Table 1. Parameters of the scan protocol used to test the reconstruction method on various field strength.

Figure 1. Visualization of the DL reconstruction pipeline. The image contrasts are reconstructed using SENSE with priors for regularization. For image enhancement using a U-Net architecture images are projected on a basis obtained by local singular value decomposition. The resulting enhanced images servs as prior for the subsequent iterartion.

Figure 2. A reconstruction result of the fifth echo (TE = 8.4 ms) acquired on a 0.55 T MRI (MAGNETOM FreeStar, Siemens Healthineers, Erlangen, Germany) using the protocol detailed in Tab .1 with zoomed-in details of the aorta. On the left is the conventional reconstruction. In the middle is the proposed DL-Recon with LLR and U is calculated solely in the initial iteration. On the right is the DL-Recon with LLR, with being updated at each iteration. The DL-based reconstructions exhibit superior SNR, and the iterative U update yields sharper images.
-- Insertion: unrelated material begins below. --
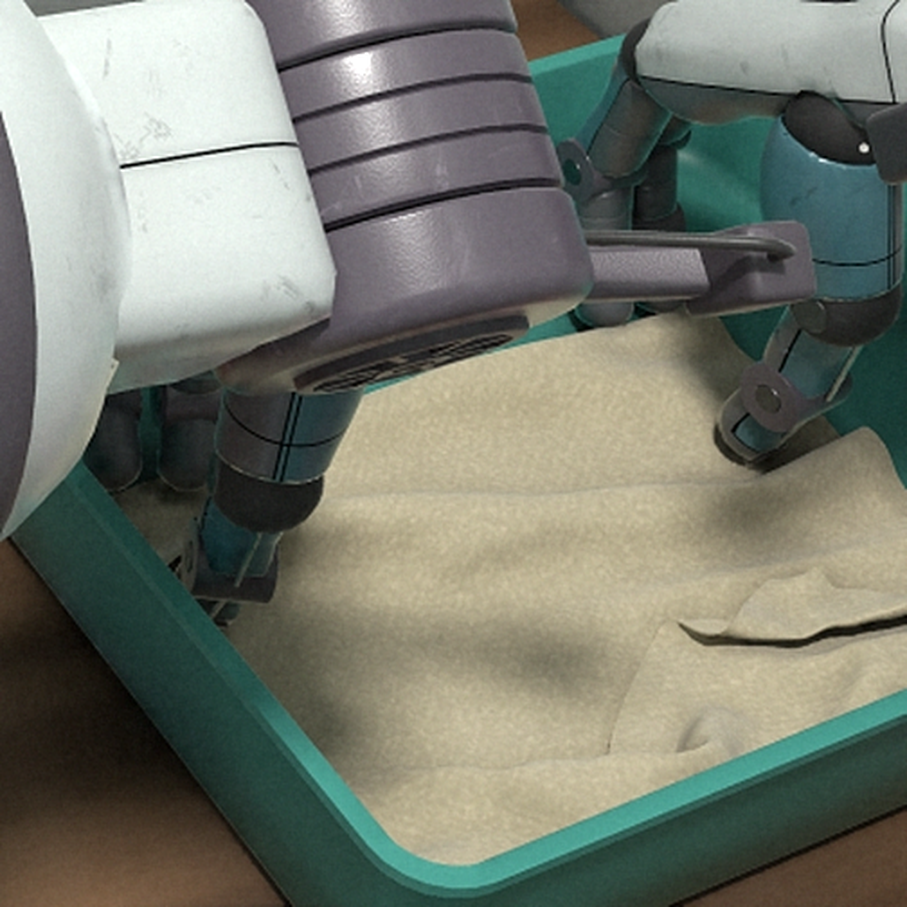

Figure 3. A reconstruction result for the fifth echo (TE = 6.5 ms) acquired on a 1.5 T MRI (MAGNETOM Sola, Siemens Healthineers, Erlangen, Germany) following the protocol shown in Tab .1 with zoomed-in details of the pancreas. On the left is the conventional reconstruction. In the middle, the DL-Recon with LLR is presented, featuring U computation exclusively in the initial iteration. To the right is the DL-Recon with LLR, and U is dynamically updated at each iteration. These DL-based reconstructions exhibit higher SNR, resulting in sharp images for both the middle and right images.

Figure 4. Exemplary low-field MRI fat fraction and R2* maps. On the left, the reconstruction was done conventionally. In the middle is the DL-Recon with LLR, with U computed only during the first iteration. On the right, the DL-Recon with LLR showcases dynamic updates in each iteration. These DL-based reconstructions excel in reducing noise in the fat fraction and R2* maps, a valuable enhancement due to the susceptibility of the fat fraction to noise. Updating U introduces higher noise reduction.